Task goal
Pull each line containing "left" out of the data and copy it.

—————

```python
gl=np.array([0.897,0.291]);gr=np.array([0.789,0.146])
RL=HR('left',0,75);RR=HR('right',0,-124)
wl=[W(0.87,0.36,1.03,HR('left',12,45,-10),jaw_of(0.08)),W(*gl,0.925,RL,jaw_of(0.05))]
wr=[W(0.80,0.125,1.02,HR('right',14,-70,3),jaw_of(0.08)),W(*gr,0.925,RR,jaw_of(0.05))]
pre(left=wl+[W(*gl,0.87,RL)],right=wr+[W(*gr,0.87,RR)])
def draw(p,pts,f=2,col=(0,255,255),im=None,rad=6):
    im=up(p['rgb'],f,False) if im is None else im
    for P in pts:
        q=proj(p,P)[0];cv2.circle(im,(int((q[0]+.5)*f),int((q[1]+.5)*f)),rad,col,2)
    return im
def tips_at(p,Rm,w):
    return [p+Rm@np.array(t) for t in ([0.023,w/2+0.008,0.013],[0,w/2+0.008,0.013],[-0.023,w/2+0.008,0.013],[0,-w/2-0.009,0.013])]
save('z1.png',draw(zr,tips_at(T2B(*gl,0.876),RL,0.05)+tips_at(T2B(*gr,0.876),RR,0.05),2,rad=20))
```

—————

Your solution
RL=HR('left',0,75);RR=HR('right',0,-124)
wl=[W(0.87,0.36,1.03,HR('left',12,45,-10),jaw_of(0.08)),W(*gl,0.925,RL,jaw_of(0.05))]
pre(left=wl+[W(*gl,0.87,RL)],right=wr+[W(*gr,0.87,RR)])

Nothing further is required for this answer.